Когда я не делала ничего, то дышала без проблем, однако вскоре выяснилось, что два дела одновременно были мне не по силам. Стоило мне начать менять положение тела в кровати, как тут же начиналась одышка и я сильно уставала.
«Мне очень холодно», – сказала я крайне настойчиво и с некоторой необъяснимой грустью.
Медсестра ушла взять с обогревателя еще одеял.
Рэнди сжал мои руки и попытался их разогреть своими ладонями. Его лицо исказила страдальческая гримаса.
«Мне нужно тебе кое-что сказать», – начал он.
Должно быть, это насчет того, что они обсуждали. Я посмотрела на него и поняла, что дело было в ребенке. Они даже и не думали, что я могла уже знать о его смерти.
«Ребенка не удалось спасти».
У меня на глаза навернулись слезы – не из грусти о погибшем ребенке, а из сочувствия к мужу. Я видела, что он сильно старался, чтобы как можно мягче донести до меня эти новости. Они ведь обсуждали, кому и когда следует мне об этом рассказать, а возможно даже и как.
У меня даже и в мыслях не было, что ребенок мог выжить после всего случившегося. Разумеется, он умер. Увидев, однако, его лицо, я поняла, что лучше подыграть. Я грустно закивала головой.
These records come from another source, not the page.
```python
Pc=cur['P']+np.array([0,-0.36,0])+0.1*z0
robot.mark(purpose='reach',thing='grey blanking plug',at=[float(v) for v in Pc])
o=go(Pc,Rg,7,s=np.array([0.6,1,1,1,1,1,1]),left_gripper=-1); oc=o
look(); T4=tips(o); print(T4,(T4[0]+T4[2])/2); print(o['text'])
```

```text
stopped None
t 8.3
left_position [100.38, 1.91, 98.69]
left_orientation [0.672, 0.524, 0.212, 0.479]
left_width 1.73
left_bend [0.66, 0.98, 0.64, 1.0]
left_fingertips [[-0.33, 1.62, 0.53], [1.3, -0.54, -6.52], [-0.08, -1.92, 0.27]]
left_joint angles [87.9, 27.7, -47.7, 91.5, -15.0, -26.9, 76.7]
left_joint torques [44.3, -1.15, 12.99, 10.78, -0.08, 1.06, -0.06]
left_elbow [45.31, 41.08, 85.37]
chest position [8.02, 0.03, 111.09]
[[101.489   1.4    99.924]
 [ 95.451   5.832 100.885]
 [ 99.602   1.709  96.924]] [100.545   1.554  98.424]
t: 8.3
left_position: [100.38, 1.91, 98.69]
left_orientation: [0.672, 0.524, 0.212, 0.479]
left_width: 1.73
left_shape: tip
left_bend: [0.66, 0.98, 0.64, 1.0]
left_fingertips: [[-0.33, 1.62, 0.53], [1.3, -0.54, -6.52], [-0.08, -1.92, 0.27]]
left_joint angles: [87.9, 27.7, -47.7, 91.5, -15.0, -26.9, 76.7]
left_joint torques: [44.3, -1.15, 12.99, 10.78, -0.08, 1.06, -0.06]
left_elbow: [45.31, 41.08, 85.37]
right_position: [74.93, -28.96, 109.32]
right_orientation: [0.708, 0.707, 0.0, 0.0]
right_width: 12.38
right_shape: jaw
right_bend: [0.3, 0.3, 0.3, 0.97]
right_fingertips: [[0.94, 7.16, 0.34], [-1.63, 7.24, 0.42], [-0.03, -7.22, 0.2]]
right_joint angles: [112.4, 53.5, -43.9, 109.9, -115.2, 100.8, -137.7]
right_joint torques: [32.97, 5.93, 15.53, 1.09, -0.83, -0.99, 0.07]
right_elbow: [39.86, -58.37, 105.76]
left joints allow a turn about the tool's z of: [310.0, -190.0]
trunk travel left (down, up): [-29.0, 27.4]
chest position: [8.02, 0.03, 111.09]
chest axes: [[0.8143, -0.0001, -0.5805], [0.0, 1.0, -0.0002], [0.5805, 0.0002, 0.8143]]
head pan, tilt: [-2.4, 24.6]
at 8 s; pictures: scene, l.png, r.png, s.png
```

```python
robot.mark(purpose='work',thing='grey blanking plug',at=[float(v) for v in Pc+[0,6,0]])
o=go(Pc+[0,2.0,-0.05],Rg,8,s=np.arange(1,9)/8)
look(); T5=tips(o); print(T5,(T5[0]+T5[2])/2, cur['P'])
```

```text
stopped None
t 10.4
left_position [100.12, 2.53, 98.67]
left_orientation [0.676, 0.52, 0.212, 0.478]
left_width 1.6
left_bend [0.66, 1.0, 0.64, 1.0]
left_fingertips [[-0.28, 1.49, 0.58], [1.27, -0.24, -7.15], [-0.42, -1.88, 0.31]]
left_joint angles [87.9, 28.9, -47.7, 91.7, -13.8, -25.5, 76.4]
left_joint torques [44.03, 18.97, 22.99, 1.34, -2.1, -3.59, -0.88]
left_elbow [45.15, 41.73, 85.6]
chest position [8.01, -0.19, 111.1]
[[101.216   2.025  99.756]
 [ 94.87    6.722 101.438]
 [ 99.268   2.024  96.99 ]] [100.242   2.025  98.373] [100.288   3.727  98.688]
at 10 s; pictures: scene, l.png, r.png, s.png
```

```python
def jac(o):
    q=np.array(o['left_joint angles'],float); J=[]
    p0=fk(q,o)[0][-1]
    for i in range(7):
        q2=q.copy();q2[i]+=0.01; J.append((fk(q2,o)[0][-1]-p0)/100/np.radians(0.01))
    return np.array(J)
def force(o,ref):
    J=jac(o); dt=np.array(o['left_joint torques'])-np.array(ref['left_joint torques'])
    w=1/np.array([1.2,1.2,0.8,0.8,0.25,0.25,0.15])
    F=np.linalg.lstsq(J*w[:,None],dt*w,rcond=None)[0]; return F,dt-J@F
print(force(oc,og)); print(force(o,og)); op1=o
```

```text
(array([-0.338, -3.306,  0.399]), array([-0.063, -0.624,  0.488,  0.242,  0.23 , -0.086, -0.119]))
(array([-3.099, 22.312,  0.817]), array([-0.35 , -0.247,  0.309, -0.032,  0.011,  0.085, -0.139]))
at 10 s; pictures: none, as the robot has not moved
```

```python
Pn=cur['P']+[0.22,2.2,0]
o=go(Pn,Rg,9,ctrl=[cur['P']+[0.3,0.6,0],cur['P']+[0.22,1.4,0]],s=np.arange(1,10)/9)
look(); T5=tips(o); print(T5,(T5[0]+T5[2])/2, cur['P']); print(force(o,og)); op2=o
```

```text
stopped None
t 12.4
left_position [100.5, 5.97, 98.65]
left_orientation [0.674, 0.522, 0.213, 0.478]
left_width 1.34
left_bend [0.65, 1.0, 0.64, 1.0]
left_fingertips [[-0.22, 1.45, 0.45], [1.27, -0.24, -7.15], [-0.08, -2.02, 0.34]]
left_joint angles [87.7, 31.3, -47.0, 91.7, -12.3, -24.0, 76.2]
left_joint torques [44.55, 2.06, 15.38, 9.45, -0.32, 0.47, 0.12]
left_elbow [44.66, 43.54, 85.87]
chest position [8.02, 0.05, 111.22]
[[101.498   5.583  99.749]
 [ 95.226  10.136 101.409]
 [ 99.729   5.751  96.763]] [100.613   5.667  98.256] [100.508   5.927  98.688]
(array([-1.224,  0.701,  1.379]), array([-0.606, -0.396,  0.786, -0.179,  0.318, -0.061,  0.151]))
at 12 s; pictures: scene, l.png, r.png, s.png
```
«Мне очень жаль», – добавил он.
Мой голос после длительного пребывания в горле трубки был тоненьким, так что я прошептала: «Ну да ничего. Мы еще сможем завести детей – нужно только, чтобы я была жива».
Он улыбнулся – было видно, что он испытал облегчение.
«Мне до жути холодно», – повторила я и начала вспоминать события той самой ночи. Мне нужно было обязательно рассказать обо всем Рэнди. На случай, если я забуду. Ну или умру.
«Я видела себя, – попыталась начать я, желая рассказать о том моменте в операционной, когда боль ушла, а я умирала. Я прокашлялась, пытаясь восстановить голос. – Не было никакой боли: она полностью прошла. Причем было такое чувство, словно я знала, что если захочу, то могу чувствовать так себя всегда. Мне не было нужды возвращаться к боли. Не знаю, откуда я это знала, однако я знала, что мне нужно сделать выбор, понимаешь?» Я так отчаянно пыталась ему все объяснить, что не находила нужных слов. Я стала всматриваться в его лицо в поисках понимания, чтобы продолжить свой рассказ. Я остановилась, чтобы подышать, так как не могла говорить и дышать одновременно.